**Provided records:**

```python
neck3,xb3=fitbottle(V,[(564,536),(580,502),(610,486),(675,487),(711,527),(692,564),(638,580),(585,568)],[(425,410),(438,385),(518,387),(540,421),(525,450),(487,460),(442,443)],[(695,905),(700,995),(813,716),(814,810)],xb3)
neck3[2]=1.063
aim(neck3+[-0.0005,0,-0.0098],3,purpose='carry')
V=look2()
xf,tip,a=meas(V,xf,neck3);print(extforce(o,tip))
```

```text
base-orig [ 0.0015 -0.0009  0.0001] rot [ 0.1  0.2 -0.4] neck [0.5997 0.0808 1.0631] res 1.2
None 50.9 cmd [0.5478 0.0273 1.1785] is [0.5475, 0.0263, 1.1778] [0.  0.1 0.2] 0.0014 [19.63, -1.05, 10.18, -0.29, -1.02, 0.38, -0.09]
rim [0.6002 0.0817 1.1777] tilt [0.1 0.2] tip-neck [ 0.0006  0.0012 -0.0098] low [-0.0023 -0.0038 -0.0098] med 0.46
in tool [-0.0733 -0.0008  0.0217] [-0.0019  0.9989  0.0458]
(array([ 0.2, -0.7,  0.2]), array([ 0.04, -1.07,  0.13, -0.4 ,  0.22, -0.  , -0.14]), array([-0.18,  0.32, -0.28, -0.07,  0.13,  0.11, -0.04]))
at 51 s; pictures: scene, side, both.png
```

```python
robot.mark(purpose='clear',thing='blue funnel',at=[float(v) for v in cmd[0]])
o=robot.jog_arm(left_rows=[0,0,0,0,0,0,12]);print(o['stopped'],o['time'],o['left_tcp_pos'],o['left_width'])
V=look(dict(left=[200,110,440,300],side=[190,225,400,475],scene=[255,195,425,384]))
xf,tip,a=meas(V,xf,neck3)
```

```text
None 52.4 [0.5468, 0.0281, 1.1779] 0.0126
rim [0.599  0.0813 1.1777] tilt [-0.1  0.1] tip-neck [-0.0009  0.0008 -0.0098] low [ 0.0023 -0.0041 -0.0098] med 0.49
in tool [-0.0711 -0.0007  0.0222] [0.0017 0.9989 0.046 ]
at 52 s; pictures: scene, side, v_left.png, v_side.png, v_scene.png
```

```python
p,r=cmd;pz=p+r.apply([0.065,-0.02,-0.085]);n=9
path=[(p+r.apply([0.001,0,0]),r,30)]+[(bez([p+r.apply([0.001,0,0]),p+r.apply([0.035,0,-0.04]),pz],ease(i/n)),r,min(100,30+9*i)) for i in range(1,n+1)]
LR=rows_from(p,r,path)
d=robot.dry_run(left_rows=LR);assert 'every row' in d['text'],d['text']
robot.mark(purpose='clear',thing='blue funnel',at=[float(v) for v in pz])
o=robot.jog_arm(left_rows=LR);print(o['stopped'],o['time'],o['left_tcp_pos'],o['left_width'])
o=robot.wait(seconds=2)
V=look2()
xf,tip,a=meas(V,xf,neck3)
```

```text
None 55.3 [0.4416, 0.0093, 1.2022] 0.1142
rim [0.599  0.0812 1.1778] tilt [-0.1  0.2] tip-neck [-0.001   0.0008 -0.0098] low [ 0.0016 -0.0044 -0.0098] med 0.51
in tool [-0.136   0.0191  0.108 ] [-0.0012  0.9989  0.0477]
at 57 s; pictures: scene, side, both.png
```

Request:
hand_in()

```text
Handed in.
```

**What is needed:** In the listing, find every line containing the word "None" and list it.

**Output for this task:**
None 50.9 cmd [0.5478 0.0273 1.1785] is [0.5475, 0.0263, 1.1778] [0.  0.1 0.2] 0.0014 [19.63, -1.05, 10.18, -0.29, -1.02, 0.38, -0.09]
None 52.4 [0.5468, 0.0281, 1.1779] 0.0126
None 55.3 [0.4416, 0.0093, 1.2022] 0.1142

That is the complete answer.